25 Gij zult ook uit de hand des vreemden van al deze dingen uw God geen spijs offeren; want hun verdorvenheid is in hen, in dezelve is gebrek, zij zouden niet aangenaam zijn voor u.
這類的物,你們從外人的手,一樣也不可接受作你們上帝的食物獻上;因為這些都有損壞,有殘疾,不蒙悅納。」
26 Wijders sprak de HEERE tot Mozes, zeggende:
耶和華曉諭摩西說:
27 Wanneer een os, of lam, of geit zal geboren zijn, zo zal die zeven dagen onder zijn moeder zijn; daarna, van den achtsten dag en daarover, zal hij aangenaam zijn tot offerande des vuuroffers den HEERE.
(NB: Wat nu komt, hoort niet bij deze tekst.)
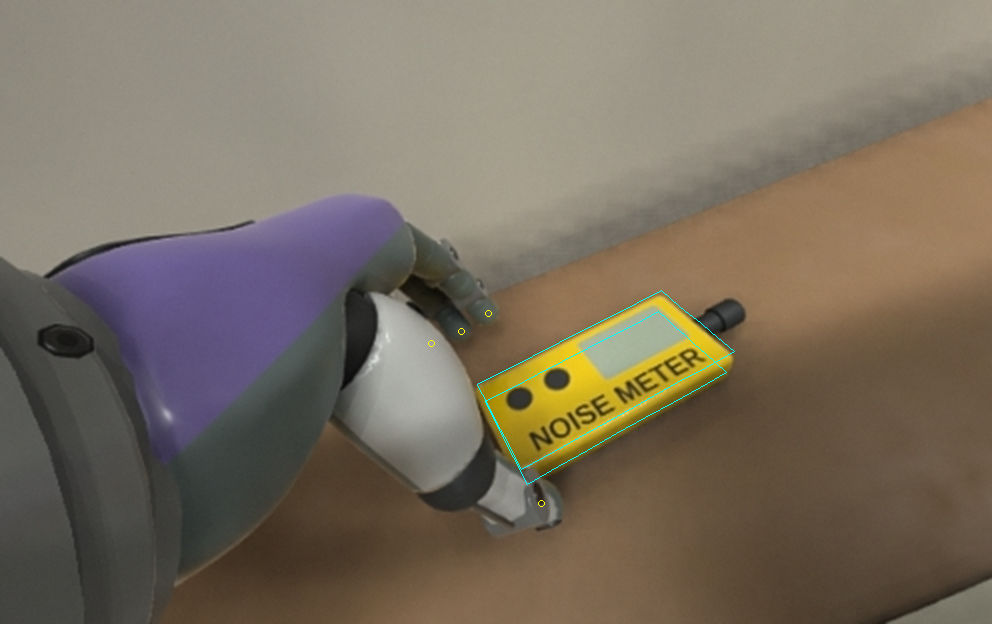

「才生的公牛,或是綿羊或是山羊,七天當跟着母;從第八天以後,可以當供物蒙悅納,作為耶和華的火祭。
28 Gij zult ook een os, of klein vee, hem en zijn jong, op een dag niet slachten.
無論是母牛是母羊,不可同日宰母和子。
29 En als gij een lofoffer den HEERE zult slachten, naar uw wil zult gij het slachten.
你們獻感謝祭給耶和華,要獻得可蒙悅納。
30 Het zal op denzelfden dag gegeten worden; gij zult daarvan niet overlaten tot op den morgen; Ik ben de HEERE!
要當天吃,一點不可留到早晨。我是耶和華。
31 Daarom zult gij Mijn geboden houden, en dezelve doen; Ik ben de HEERE!
「你們要謹守遵行我的誡命。我是耶和華。
32 En gij zult Mijn heiligen Naam niet ontheiligen, opdat Ik in het midden der kinderen Israels geheiligd worde; Ik ben de HEERE, Die u heilige!
你們不可褻瀆我的聖名;我在以色列人中,卻要被尊為聖。我是叫你們成聖的耶和華,
33 Die u uit Egypteland uitgevoerd heb, opdat Ik u tot een God zij; Ik ben de HEERE!